J. Irwin Shapiro, J.

Motion by the petitioner for an order confirming an arbitration award in his favor. Cross motion by respondent to vacate said award or, alternatively, to modify and correct the same.

After buying a large plot of land respondent entered into negotiations with petitioner which culminated in a contract between the parties dated September 27, 1956. The contract required the petitioner to construct, from unused woodland, a complete road-racing plant, consisting of a three-mile circuit, administration building, spectator parking area, access roads, toll booths and other necessary racing and spectator facilities, for the sum of $254,200. The original contract was modified and in part superseded by later contracts between the parties, dated March 27,1957, and June 6, 1957.

Petitioner performed a substantial part of the work required by these contracts, but in and about September, 1957 a number of disputes developed between the parties in which petitioner claimed that he had not been paid for some of the work he did under the contracts, or for any of a large quantity of extra work he claimed to have done, and in which respondent claimed that petitioner had not performed his contracts and in which it denied that he had been asked to do or had done any extra work.

The contracts between the parties provided for the arbitration of disputes arising under the contracts by the American Arbitration Association. Accordingly, on February 10, 1958, respondent, by a notice in writing, alleged that it had been damaged in the sum of $178,107.49, by the petitioner’s actions and demanded arbitration of its claim.

Petitioner submitted an ‘‘ answer and counterclaim ’ ’ alleging that he had been damaged in the sum of $149,898.57, by reason of respondent’s actions.

As required by the contracts and under the rules of the American Arbitration Association, three arbitrators were selected and agreed upon by the parties, and hearings were held before them on 15 separate days commencing on April 15, 1958, and terminating on November 15, 1958. A unanimous award resulted in favor of petitioner. Its exact terms are not germane to this decision, except as to item 5 thereof, the effect and meaning of which will be hereafter discussed.

The respondent, by its cross motion, now seeks to vacate or, in the alternative, to modify and correct the award upon various grounds. We shall discuss its contentions seriatim.

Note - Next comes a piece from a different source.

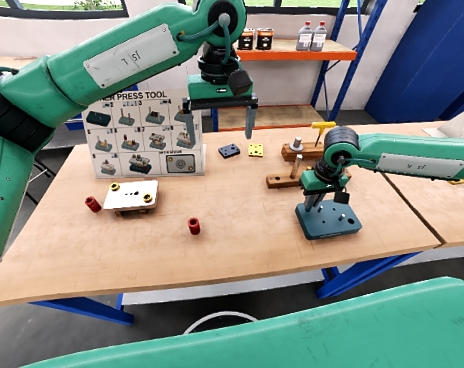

The first point upon which respondent asks this court to vacate the award of the arbitrators is that they were guilty [925]*925of misconduct and misbehavior in refusing to make an inspection of the premises where the construction work was done, which led to all the disputes involved in the arbitration proceeding. Respondent’s moving affidavit contends that such refusal on the part of the arbitrators was objected to by it. Its counsel says: “ Prior to the commencement of the arbitration hearings I discussed with the attorneys for petitioner the desirability of arranging that the arbitrators travel to respondent’s property near Bridgehampton, Long Island where the contract work had been done. We agreed that it would be impossible, or next to impossible, for the arbitrators to understand the testimony and adjudicate the disputes fairly unless they made an inspection of the property early in the proceedings. Accordingly at each of the first hearings both Mr. Boyers and I requested that an inspection be held and commenced discussions as to how it could best be done; in fact we offered to supply Carey limousines to take the entire party out and back, which we thought would occupy the better part of a day. When each such request was made, the arbitrators agreed that it would be desirable to do this as requested by both parties. However, they were unwilling to fix any specific time. During one of the hearings when the subject was again renewed, the arbitrators indicated that they had made up their minds that inspection of the property by them was not necessary and that they would not agree to travel to Bridgehampton to make such an inspection. At that time counsel on both sides of the table objected and earnestly requested the arbitrators to reconsider but the arbitrators announced that their decision not to make an inspection was final.”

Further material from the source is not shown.